Old Fashioned Prostitutes (the name itself is wistful and kind of knowing about his place in the 'garde') feels like a Bach concerto more than - say - Ornette Coleman.  It's less fragmented than his earlier work, more elegiac and - as I have argued before about all his work - quite emotional.  The knock on Foreman is that it's all intellectual, and I think that's wrong.  He's a smart dude, there's tons of philosophy knocking around, but there is also usually a love story in the mix - however oddly framed and philosophically loaded - sometimes between a man and a woman, sometimes between two men and in this case between two men and two women with the intervention of a lovely clown-like Michelin-man seeming figure.  Because the main characters are named Samuel and Suzie I could not help but think of Samuel Beckett and his wife (Suzanne).  Also there are references to the philosopher Berkeley, whose name is pronounced like Barclay, which is Beckett's middle name...but I could be wrong...the beauty of Foreman's work is you can do all the guessing you want and you know in the end that is all you are doing: guessing.

And, it's funny.  It's OK if you laugh, people!  The anxiety that audiences seem to have when watching Foreman's work keeps them from enjoying the obvious vaudevillian humor from moment to moment.  Like Summer Shapiro, Foreman is deeply aware of the tragicomedy of being human. He is older so there is a sense of mortality, some regret, some longing, the dread of desire and fear/hope of death in his work.  Perhaps because Shapiro had her own brush with mortality, I see the connection - that and the string... Foreman's work is fully matured, he is a master, in the best sense of the word.  My advice to any young theater folk out there: go see both now.  See where it starts, see where it goes.  Admire a vision that has been honed and one that is in the process of being born.  We live in NYC.  We are lucky.  Take advantage of it!

Pt. 3: The Ancient Garde

Before all of this was Cambodian classical dance or Robam Borann.  I was able to catch some examples of this at BAM, The Legend of Apsara Mera choreographed by Princess Devi, the daughter of King Sihanouk (the dude that was deposed by the Khmer Rouge - see in re: The Killing Fields for history on that).  This form of dance is based on Hindu mythology and bears some resemblance to South Indian classical dance, but has its own specific feel.

Watching the slowness and precision of these mythological tales being embodied by the dancers made me think of when Artaud first saw Balinese dancers and how impactful that was on his vision of what theater could be - something outside of small naturalism, living rooms and suchlike.  There is a much larger horizon here, a vision of more cosmic rather than human life cycles.  There is also an implicit argument embedded in these forms for monarchs and human forms of godlike power, so you can see how any good revolutionary might have a problem with it.

However, all politics aside, the dancing was beautiful and there were moments of sheer transcendence.  It made me think that in our postmodern haste to throw out all the grand narratives, etc., we may have lost something.  That while I have no interest in having a Monarch or bringing back The Great Man of History, etc., we somehow need to allow for awe, for movements that remind us of our connection to the universe and larger spiritual principles.

Richard Foreman's work has done that for me in the past - throwing off material concerns for the more interesting ways in which one's mind can piece together the world outside of obvious causal constraints.

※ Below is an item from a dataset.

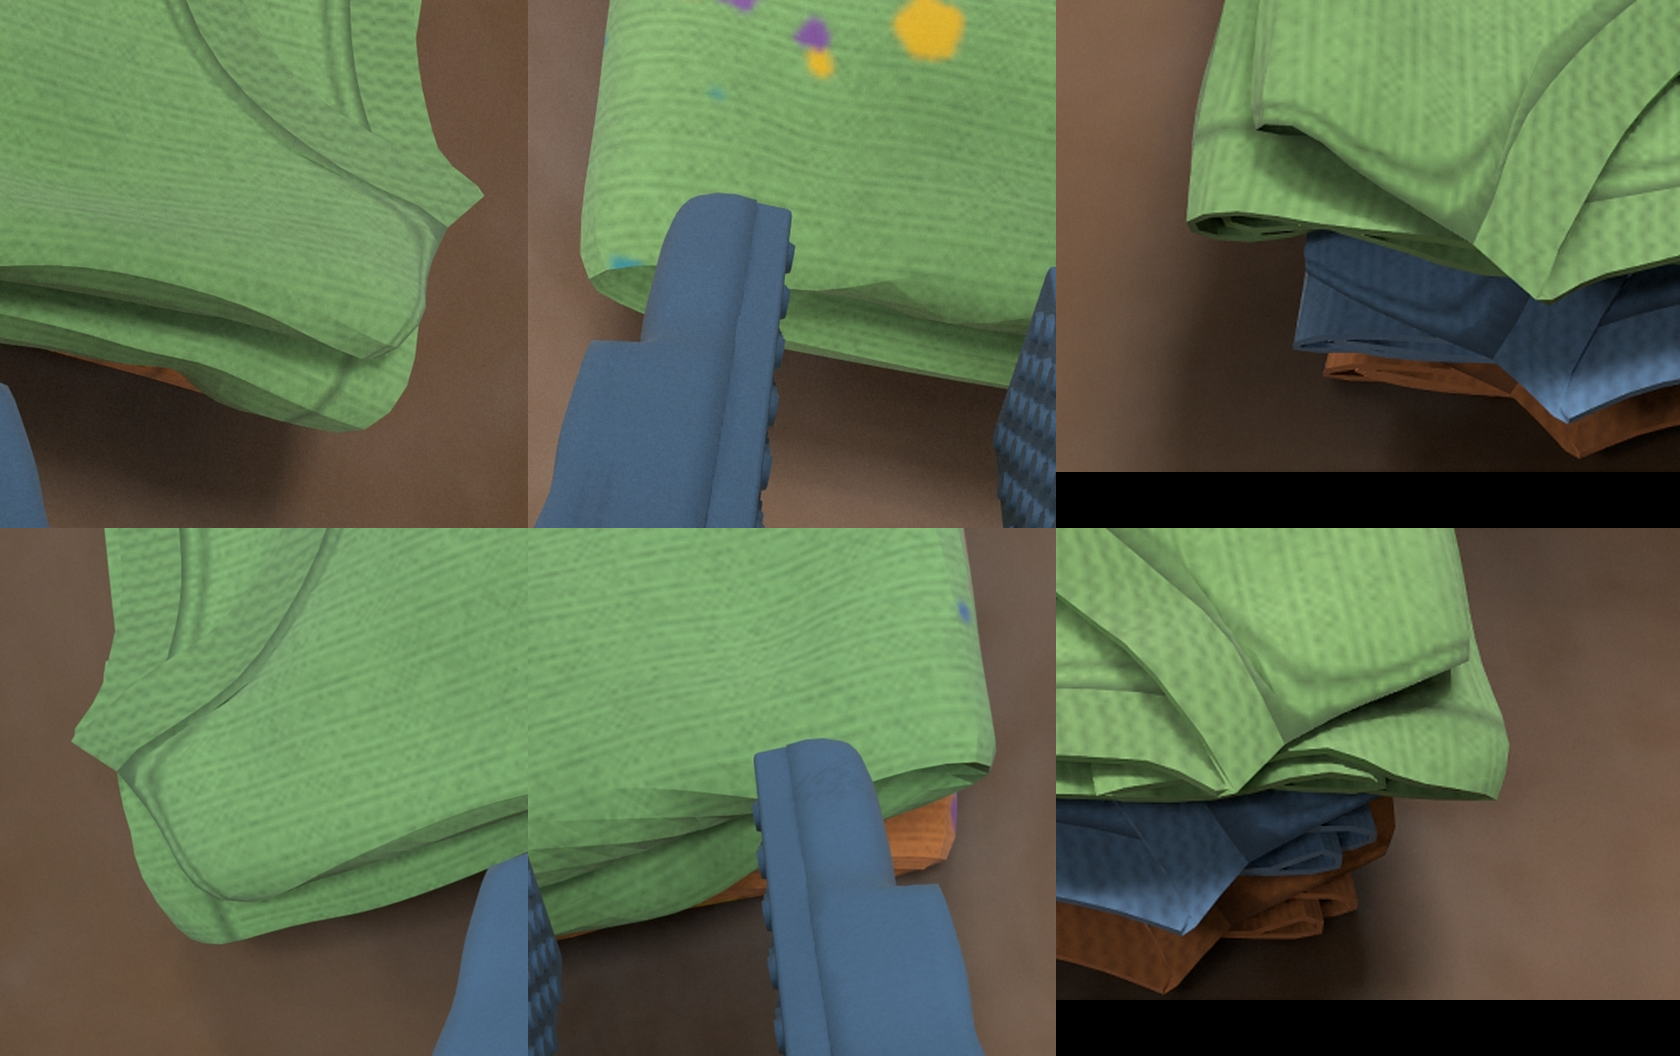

Shapiro's work - in moments - begins to hit this mark - one moment swirling in her chair and table and another with a sheet and an umbrella (you need to go see her to know what I mean by this).

So here is where we are: the oldest form/s of dance-theater - with a shrine on the stage - an homage to pre-existing gods, Vishnu being courted overly.  The secular-sacred shrines of Richard Foreman - his sets, with Kabbala-inspired signs and imagery - talking to an invisible Witness that he believes exists.  The body of Summer Shapiro as witness to where we are now - tentative, anxious, lonely, alive, joyous, afraid - wanting to live.

Not bad for 8 days of theater-dance in NYC.  Not bad at all.